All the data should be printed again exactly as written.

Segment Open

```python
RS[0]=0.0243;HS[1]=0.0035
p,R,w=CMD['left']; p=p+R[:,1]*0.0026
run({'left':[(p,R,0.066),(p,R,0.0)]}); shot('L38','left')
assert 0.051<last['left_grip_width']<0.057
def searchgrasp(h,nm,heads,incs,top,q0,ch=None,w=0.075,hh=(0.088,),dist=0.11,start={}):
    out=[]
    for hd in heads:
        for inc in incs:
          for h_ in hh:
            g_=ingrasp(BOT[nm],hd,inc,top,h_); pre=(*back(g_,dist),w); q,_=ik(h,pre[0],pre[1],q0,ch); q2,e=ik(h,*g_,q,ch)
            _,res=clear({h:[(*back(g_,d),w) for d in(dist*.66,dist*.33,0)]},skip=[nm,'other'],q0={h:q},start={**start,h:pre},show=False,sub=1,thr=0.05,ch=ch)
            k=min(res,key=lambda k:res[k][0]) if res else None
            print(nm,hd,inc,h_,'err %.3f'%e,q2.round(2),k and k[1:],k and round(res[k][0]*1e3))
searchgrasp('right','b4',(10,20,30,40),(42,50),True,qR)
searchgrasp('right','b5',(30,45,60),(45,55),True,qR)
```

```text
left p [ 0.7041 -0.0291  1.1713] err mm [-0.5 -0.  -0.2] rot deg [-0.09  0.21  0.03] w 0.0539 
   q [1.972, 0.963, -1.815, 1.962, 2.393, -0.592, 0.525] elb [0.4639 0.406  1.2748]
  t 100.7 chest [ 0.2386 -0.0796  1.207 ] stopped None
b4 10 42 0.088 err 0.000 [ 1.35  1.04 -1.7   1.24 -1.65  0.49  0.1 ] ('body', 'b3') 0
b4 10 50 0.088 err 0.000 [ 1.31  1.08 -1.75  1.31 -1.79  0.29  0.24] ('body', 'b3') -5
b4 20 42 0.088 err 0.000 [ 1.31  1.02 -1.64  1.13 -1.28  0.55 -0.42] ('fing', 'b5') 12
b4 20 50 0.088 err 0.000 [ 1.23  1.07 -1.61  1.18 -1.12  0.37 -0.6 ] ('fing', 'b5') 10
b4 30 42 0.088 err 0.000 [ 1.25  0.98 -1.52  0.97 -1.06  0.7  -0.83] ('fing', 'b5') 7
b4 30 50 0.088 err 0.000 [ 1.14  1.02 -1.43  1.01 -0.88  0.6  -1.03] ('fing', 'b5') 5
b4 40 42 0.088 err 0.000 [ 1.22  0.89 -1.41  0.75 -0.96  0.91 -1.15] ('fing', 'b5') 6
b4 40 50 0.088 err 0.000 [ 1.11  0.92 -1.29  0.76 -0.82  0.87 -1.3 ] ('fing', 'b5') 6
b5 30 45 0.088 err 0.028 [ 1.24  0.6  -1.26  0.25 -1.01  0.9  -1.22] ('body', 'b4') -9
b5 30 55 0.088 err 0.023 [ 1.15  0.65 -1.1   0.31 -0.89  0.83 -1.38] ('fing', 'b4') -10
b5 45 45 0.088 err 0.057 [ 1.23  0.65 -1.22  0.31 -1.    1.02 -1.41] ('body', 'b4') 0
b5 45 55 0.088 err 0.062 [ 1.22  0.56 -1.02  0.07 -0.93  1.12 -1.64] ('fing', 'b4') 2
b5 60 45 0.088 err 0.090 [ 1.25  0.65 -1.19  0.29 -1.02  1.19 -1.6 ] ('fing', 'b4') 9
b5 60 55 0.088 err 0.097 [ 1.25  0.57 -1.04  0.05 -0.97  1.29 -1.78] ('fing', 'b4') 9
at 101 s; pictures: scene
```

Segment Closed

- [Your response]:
```python
RS[0]=0.0243;HS[1]=0.0035
p,R,w=CMD['left']; p=p+R[:,1]*0.0026
run({'left':[(p,R,0.066),(p,R,0.0)]}); shot('L38','left')
assert 0.051<last['left_grip_width']<0.057
def searchgrasp(h,nm,heads,incs,top,q0,ch=None,w=0.075,hh=(0.088,),dist=0.11,start={}):
    out=[]
    for hd in heads:
        for inc in incs:
          for h_ in hh:
            g_=ingrasp(BOT[nm],hd,inc,top,h_); pre=(*back(g_,dist),w); q,_=ik(h,pre[0],pre[1],q0,ch); q2,e=ik(h,*g_,q,ch)
            _,res=clear({h:[(*back(g_,d),w) for d in(dist*.66,dist*.33,0)]},skip=[nm,'other'],q0={h:q},start={**start,h:pre},show=False,sub=1,thr=0.05,ch=ch)
            k=min(res,key=lambda k:res[k][0]) if res else None
            print(nm,hd,inc,h_,'err %.3f'%e,q2.round(2),k and k[1:],k and round(res[k][0]*1e3))
searchgrasp('right','b4',(10,20,30,40),(42,50),True,qR)
searchgrasp('right','b5',(30,45,60),(45,55),True,qR)
```

```text
left p [ 0.7041 -0.0291  1.1713] err mm [-0.5 -0.  -0.2] rot deg [-0.09  0.21  0.03] w 0.0539 
   q [1.972, 0.963, -1.815, 1.962, 2.393, -0.592, 0.525] elb [0.4639 0.406  1.2748]
  t 100.7 chest [ 0.2386 -0.0796  1.207 ] stopped None
b4 10 42 0.088 err 0.000 [ 1.35  1.04 -1.7   1.24 -1.65  0.49  0.1 ] ('body', 'b3') 0
b4 10 50 0.088 err 0.000 [ 1.31  1.08 -1.75  1.31 -1.79  0.29  0.24] ('body', 'b3') -5
b4 20 42 0.088 err 0.000 [ 1.31  1.02 -1.64  1.13 -1.28  0.55 -0.42] ('fing', 'b5') 12
b4 20 50 0.088 err 0.000 [ 1.23  1.07 -1.61  1.18 -1.12  0.37 -0.6 ] ('fing', 'b5') 10
b4 30 42 0.088 err 0.000 [ 1.25  0.98 -1.52  0.97 -1.06  0.7  -0.83] ('fing', 'b5') 7
b4 30 50 0.088 err 0.000 [ 1.14  1.02 -1.43  1.01 -0.88  0.6  -1.03] ('fing', 'b5') 5
b4 40 42 0.088 err 0.000 [ 1.22  0.89 -1.41  0.75 -0.96  0.91 -1.15] ('fing', 'b5') 6
b4 40 50 0.088 err 0.000 [ 1.11  0.92 -1.29  0.76 -0.82  0.87 -1.3 ] ('fing', 'b5') 6
b5 30 45 0.088 err 0.028 [ 1.24  0.6  -1.26  0.25 -1.01  0.9  -1.22] ('body', 'b4') -9
b5 30 55 0.088 err 0.023 [ 1.15  0.65 -1.1   0.31 -0.89  0.83 -1.38] ('fing', 'b4') -10
b5 45 45 0.088 err 0.057 [ 1.23  0.65 -1.22  0.31 -1.    1.02 -1.41] ('body', 'b4') 0
b5 45 55 0.088 err 0.062 [ 1.22  0.56 -1.02  0.07 -0.93  1.12 -1.64] ('fing', 'b4') 2
b5 60 45 0.088 err 0.090 [ 1.25  0.65 -1.19  0.29 -1.02  1.19 -1.6 ] ('fing', 'b4') 9
b5 60 55 0.088 err 0.097 [ 1.25  0.57 -1.04  0.05 -0.97  1.29 -1.78] ('fing', 'b4') 9
at 101 s; pictures: scene
```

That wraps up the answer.